Has the Depression Begun?

In January and February of 1949 unemployment went from below 2,000,000 to more than 3,000,000. Employment dropped substantially below the 60,000,000 mark.

Most economists doubted that the sudden increase in the number of jobless marked the beginning of the depression. This is probably correct. There is no doubt that some of the unemployment is prompted by the desire of certain industries to wage psychological warfare against their workers. Particularly is this true of the railroads, which laid off more than 100,000 workers in a few days, principally as a warning to the non-operating unions not to press too hard for the recommendation of an emergency fact-finding board calling upon the carriers to institute the forty-hour week by September 1949, with no reduction in pay from the present 48-hour week level.

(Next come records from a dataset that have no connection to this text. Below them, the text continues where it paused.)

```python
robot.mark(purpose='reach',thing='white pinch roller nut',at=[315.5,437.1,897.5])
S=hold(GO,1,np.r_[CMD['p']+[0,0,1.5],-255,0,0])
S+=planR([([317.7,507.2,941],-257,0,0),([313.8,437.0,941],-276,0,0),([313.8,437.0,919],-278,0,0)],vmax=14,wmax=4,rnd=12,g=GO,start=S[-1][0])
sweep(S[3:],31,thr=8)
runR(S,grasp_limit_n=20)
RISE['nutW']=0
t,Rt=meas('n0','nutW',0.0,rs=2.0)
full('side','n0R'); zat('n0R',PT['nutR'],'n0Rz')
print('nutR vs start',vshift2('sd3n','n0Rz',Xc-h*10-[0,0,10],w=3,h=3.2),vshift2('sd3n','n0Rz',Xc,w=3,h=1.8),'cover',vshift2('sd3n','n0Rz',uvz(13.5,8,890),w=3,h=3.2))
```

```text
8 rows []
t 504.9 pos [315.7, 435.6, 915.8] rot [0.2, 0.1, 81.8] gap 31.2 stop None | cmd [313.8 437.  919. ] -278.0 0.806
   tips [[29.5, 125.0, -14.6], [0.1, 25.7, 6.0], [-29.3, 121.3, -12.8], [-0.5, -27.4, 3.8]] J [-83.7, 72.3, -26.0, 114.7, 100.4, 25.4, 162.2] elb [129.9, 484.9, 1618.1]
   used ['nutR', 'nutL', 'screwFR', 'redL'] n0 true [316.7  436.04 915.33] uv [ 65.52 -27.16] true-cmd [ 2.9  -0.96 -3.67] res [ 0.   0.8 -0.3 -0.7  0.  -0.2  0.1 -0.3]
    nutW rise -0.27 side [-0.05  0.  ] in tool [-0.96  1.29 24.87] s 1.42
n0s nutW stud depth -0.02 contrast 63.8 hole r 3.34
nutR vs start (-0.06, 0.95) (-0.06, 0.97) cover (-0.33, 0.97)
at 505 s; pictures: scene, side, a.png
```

But this interpretation of the unemployment that suddenly developed cannot be pushed too far. Big business would not dare go too far in this direction for fear of precipitating a stampede. Most of the unemployment is “legitimate,” and simply represents the growing lack of demand for goods.

What can big business and its government do about it? It can get rid of part of the surpluses by giving them away abroad, or by destroying them. It can step up its arms program. It can step up public works. Public and private debt can pile up some more.

Whether it will take these steps, and whether it will do so in such a way as to be most effective and so as to result in the least possible disturbances and dislocations, no one knows.